The Noordkasteel (North Castle) and the adjoining Spanish city walls were also dismantled during this period. The removal of these outdated military structures, initiated under Mayor Jan Frans Loos and continued by De Wael, opened Antwerp to further urban expansion and connected the old city center with emerging districts.

Through these bold urban interventions, De Wael reshaped Antwerp’s relationship with the Scheldt river, promoted modern infrastructure, and laid the foundation for the city’s economic and cultural growth in the decades that followed.

Public buildings from his era include the Royal Museum of Fine Arts Antwerp
, the Stuyvenberg hospital
, the Antwerp branch of the National Bank of Belgium, the Antwerp Courthouse, and several schools and theatres.

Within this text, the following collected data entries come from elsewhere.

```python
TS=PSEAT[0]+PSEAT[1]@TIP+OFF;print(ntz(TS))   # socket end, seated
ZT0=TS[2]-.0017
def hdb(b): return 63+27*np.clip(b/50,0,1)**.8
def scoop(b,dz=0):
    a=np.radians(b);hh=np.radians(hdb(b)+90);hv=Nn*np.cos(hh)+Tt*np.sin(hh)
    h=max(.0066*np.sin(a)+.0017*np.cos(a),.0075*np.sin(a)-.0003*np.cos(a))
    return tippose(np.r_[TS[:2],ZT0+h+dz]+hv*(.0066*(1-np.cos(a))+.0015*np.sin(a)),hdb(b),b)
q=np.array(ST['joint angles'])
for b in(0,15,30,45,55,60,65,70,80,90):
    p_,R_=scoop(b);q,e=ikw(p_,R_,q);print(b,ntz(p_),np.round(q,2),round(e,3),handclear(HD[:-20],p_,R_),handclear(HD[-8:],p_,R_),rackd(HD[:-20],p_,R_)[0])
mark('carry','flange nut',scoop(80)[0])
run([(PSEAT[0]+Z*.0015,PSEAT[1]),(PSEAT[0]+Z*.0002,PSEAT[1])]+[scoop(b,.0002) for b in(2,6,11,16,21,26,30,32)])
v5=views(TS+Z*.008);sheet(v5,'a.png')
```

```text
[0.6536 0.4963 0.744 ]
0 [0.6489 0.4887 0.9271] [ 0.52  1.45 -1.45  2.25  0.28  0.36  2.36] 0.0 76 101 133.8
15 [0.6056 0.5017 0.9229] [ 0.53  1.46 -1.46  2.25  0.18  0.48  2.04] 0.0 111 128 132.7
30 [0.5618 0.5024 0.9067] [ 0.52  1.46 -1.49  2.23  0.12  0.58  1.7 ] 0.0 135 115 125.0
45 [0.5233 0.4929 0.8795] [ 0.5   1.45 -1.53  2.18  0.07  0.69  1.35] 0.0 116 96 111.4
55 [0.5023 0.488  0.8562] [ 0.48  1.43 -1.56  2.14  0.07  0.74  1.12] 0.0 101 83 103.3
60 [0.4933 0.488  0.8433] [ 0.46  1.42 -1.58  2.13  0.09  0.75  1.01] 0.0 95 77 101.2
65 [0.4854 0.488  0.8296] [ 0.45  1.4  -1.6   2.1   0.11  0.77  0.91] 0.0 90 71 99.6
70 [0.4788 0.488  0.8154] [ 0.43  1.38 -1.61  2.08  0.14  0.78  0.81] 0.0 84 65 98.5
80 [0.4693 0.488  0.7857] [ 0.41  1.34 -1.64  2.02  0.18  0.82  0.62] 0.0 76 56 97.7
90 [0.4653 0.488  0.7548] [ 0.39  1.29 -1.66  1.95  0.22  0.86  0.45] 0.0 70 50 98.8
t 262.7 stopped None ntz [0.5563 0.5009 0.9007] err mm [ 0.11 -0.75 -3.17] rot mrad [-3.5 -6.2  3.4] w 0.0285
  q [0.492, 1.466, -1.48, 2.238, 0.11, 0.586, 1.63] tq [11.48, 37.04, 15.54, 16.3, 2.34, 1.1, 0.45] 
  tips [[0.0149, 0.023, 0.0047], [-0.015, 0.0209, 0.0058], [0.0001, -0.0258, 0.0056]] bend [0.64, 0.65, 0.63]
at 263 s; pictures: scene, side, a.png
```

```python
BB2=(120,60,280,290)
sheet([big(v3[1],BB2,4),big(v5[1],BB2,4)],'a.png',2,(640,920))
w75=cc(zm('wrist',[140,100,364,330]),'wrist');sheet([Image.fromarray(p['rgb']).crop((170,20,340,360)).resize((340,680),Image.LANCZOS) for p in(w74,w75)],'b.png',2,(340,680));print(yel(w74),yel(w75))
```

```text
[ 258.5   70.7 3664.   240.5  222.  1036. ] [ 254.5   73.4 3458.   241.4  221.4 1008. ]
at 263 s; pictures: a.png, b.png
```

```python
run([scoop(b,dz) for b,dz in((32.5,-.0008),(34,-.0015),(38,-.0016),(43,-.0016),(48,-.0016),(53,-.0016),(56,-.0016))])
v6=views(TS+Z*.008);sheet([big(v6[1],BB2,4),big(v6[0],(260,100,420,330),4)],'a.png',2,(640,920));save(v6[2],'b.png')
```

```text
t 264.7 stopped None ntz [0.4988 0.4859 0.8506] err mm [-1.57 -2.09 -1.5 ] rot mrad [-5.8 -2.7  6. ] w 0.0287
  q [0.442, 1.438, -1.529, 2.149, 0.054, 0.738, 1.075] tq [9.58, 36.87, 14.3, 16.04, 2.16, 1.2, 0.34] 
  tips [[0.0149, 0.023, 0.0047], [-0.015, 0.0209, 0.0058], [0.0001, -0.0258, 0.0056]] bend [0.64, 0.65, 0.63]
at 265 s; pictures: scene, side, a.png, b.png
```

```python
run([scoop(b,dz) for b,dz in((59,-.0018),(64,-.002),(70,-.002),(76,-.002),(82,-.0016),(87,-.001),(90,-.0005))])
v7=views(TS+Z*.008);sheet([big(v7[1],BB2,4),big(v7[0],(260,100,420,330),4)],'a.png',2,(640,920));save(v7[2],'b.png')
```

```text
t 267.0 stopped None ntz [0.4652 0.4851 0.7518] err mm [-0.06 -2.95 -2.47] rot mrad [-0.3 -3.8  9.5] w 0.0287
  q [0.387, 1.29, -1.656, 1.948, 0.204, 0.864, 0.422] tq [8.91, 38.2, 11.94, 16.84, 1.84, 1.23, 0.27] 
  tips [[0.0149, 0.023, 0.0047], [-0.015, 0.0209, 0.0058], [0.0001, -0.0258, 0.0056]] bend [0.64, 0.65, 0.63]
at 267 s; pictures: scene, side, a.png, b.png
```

He promoted the cultural and architectural development of the Zuid (South) district, where Léopold de Waelplaats was later named in his honour.

==Death and legacy==
De Wael died in office in 1892 and was buried at Schoonselhof Cemetery. His legacy remains visible in the cityscape of Antwerp. His contributions to urban planning and liberal governance are commemorated by monuments and portraits, including one in the Ghent City Museum. A statue of De Wael was also placed in his honour near the Museum of Fine Arts.